Wednesday, August 10, 2011

JOURNALISTS UP NORTH TO GIVE SUPPORT TO PSOs, FBOs, ETC


The Business Sector Advocacy Challenge (BUSAC) Fund, a donor funded project with the aim of improving the business environment in Ghana to facilitate private sector development and growth, has organized a day’s workshop for journalists in the Northern Region.

The objective of the workshop was to elicit the support of journalists or encourage them to seriously consider the numerous business challenges in the nation’s private sector and create awareness through effective and sustainable media reportage that would bring positive results to the sector in terms of growth and development either in a short, medium or long term.

The private sector which involves mostly Small and Medium Enterprises (SMEs) and employs over 70% of the Ghanaian population is often referred to as the ‘engine of growth’ to every nation’s development economy.

However, numerous teething problems and challenges including difficulty in access to credit schemes, lack of or inadequate market availability, unfavourable government policies/local bye-laws, lack of infrastructure, high interest rates by financial institutions and among others, continue to hinder the development and expansion of the private sector in a country like Ghana.

Thus, recognizing the important role that the media plays in development advocacy, the organization urged practitioners to focus more attention on bringing out the challenges confronting the private sector by amplifying the voices of actors in that area in their frequent advocacy programmes.

Dennis Puorideme, Tamale Office Chief of BUSAC Fund responsible for the SADA operational areas in his remarks, said the Fund sought to build capacities of Private Sector Organisations (PSOs), Business Associations and Famer Based Organisations (FBOs) to enable them identify, analyse and research into business environment challenges and constraints which hinder their development and growth and bring them up for redress by the appropriate state agencies and institutions.

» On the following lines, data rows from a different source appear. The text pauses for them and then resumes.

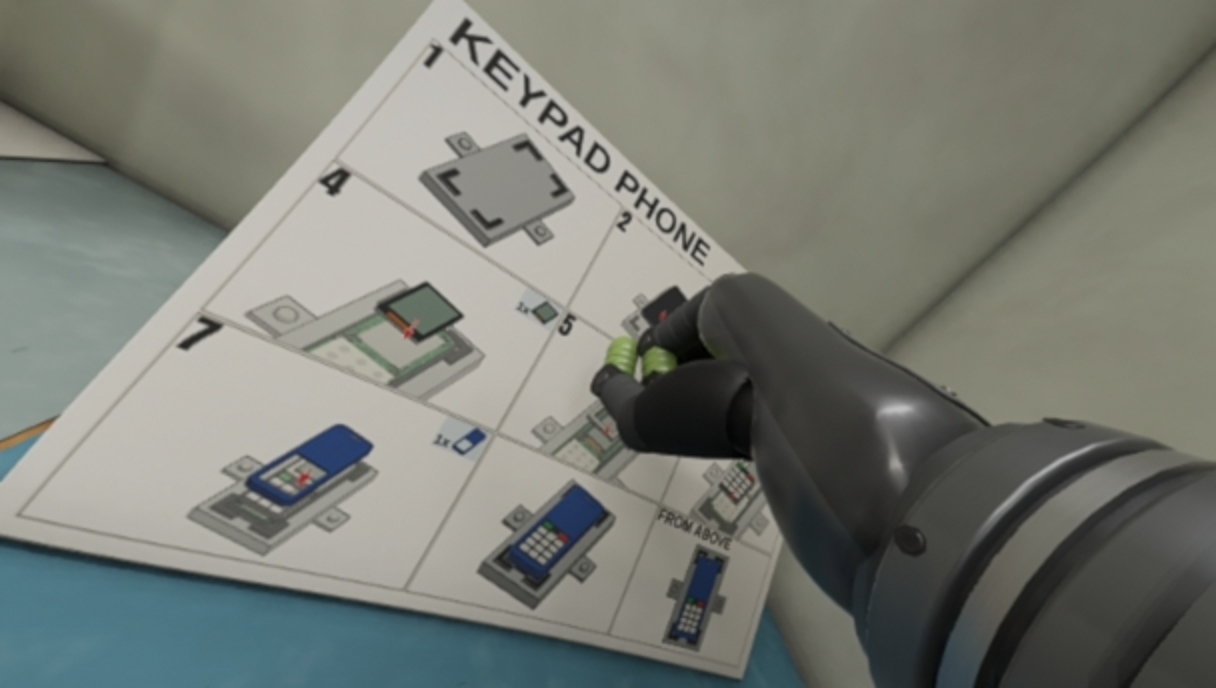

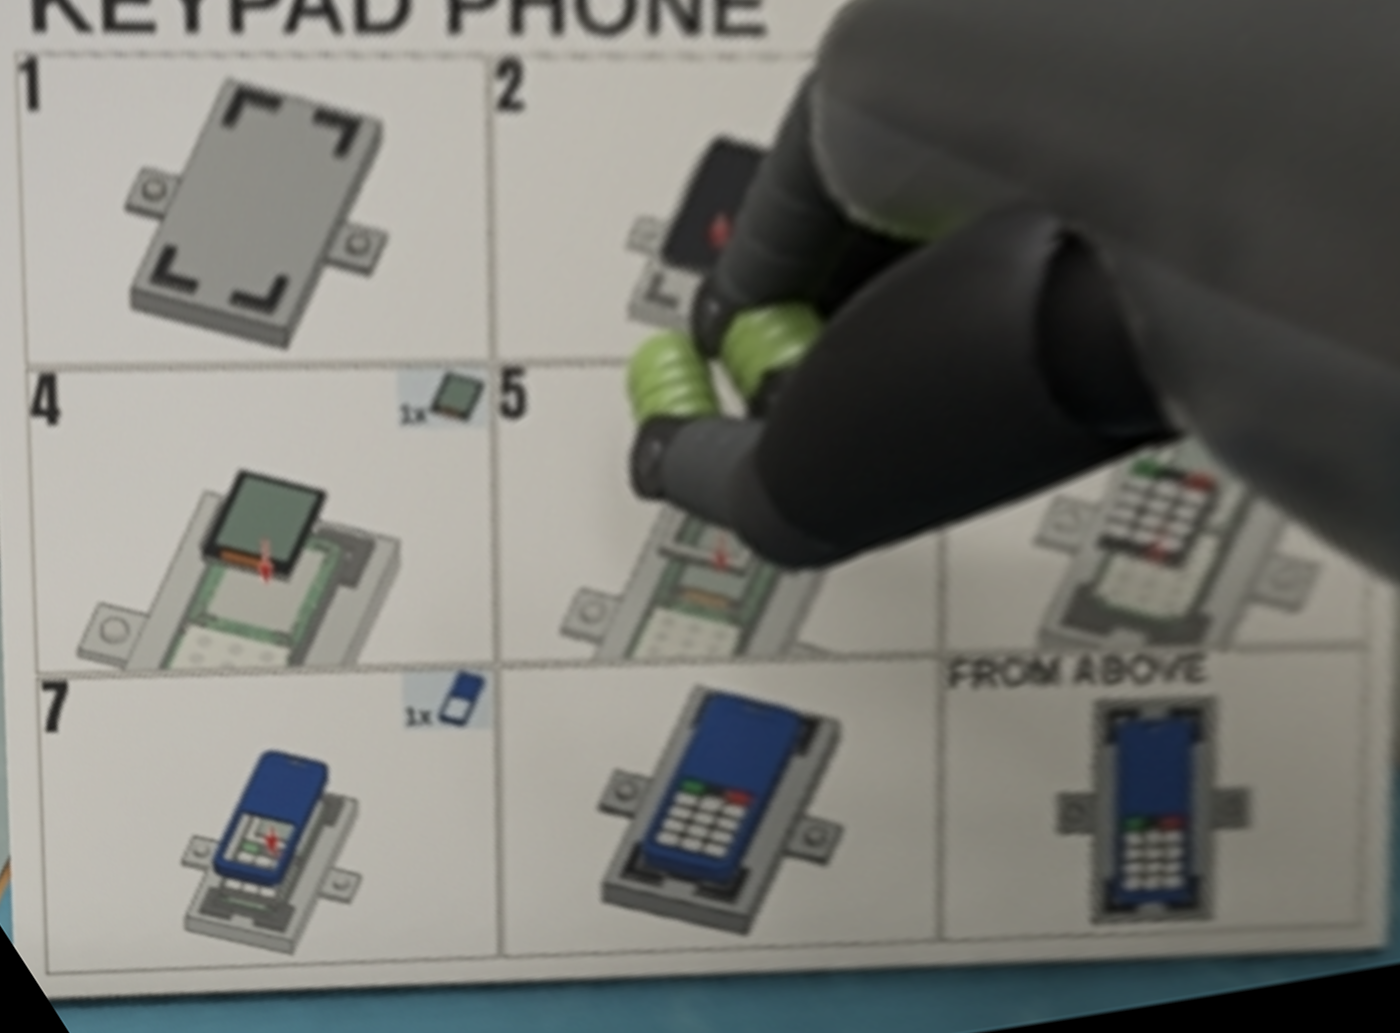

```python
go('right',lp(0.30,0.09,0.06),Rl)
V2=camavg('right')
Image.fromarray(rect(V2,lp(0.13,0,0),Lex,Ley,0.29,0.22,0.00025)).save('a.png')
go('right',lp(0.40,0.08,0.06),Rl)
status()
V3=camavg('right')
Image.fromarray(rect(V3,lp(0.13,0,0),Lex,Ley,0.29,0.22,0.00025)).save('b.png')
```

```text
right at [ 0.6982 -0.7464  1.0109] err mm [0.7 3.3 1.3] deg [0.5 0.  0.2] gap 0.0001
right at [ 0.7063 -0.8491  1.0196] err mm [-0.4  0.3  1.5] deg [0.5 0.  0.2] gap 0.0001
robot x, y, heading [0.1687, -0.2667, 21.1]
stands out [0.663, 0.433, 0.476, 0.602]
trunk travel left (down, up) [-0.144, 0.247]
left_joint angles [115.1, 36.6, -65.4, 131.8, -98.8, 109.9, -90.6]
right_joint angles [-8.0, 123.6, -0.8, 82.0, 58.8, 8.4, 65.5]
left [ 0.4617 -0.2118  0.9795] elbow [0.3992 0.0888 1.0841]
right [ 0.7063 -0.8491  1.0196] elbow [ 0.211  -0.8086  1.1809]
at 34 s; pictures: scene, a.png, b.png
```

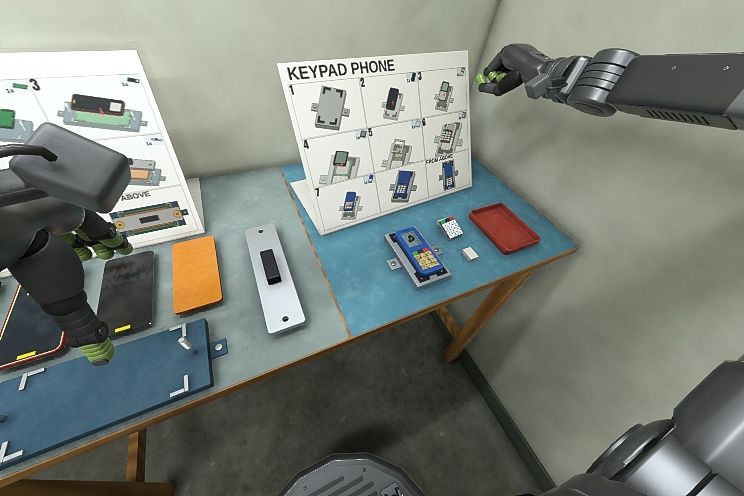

According to him, there is a need for serious advocacy for the private sector because there is a limited or no effective dialogue between the public sector and the business sector.

Besides, he said while majority of Ghanaians disregarded the private sector, the public sector also has limited understanding of the needs of the private sector. “The need for a strong private sector has been widely recognized as key to national development and growth; one of the vehicles for poverty reduction, and a key to removing constraints to doing business and increasing revenues, in Ghana and elsewhere can be achieved through advocacy”, Mr. Puorideme stressed.

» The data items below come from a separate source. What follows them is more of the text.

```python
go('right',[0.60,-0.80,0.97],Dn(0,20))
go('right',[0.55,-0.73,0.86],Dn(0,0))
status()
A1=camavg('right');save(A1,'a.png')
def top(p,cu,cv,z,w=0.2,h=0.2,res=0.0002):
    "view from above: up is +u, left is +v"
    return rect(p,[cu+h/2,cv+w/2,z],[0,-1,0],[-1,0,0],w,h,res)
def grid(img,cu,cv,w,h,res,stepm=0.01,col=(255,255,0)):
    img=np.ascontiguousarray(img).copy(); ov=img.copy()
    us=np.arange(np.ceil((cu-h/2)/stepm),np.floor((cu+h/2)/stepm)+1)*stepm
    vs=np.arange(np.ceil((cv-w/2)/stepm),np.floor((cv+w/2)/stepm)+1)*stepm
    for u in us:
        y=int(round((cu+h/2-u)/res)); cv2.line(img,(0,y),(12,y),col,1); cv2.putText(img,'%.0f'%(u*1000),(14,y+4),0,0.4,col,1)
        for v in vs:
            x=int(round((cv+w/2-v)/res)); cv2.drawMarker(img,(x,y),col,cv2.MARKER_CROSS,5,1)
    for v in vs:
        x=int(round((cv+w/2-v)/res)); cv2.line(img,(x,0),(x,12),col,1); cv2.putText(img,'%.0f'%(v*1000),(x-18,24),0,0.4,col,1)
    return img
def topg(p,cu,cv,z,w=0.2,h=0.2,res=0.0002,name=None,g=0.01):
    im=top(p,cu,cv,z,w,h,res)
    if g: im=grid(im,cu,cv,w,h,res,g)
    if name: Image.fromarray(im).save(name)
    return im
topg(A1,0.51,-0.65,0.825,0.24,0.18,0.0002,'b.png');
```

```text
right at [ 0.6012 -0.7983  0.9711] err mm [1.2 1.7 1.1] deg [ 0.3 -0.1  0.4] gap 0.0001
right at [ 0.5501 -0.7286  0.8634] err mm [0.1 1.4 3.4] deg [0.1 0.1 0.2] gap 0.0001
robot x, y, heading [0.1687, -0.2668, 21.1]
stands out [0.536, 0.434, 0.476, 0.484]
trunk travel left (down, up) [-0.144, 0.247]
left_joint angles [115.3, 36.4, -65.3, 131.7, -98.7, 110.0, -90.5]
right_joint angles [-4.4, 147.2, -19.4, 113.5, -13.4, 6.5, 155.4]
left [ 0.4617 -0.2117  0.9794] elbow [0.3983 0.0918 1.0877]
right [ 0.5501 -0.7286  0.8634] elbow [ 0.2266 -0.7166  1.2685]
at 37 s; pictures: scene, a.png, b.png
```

Meanwhile, the BUSAC Fund setup in 2004 ended its first phase in February 2010. Three hundred and sixty-two (362) grants were provided to business groups and associations spread over all ten regions of Ghana to undertake advocacy activities aimed at improving the business environment.

A second phase of BUSAC Fund designed with lessons drawn from BUSAC phase I is being supported by DANIDA with other support coming from USAID and European Commission totalling US$20 million. The second phase also, is a five year extension to the first phase which lasted for six years, and is intended to consolidate the gains made in BUSAC Fund I and to further spread the concept and practice of advocacy to all sectors of the economy in all regions and districts of Ghana.

Emerging and established PSOs particularly in the area of business are eligible to apply to the Fund. These include business associations, trade unions, business media, small business associations of micro, small and medium enterprises, and FBOs. But, individuals and individual companies other than media houses are not eligible.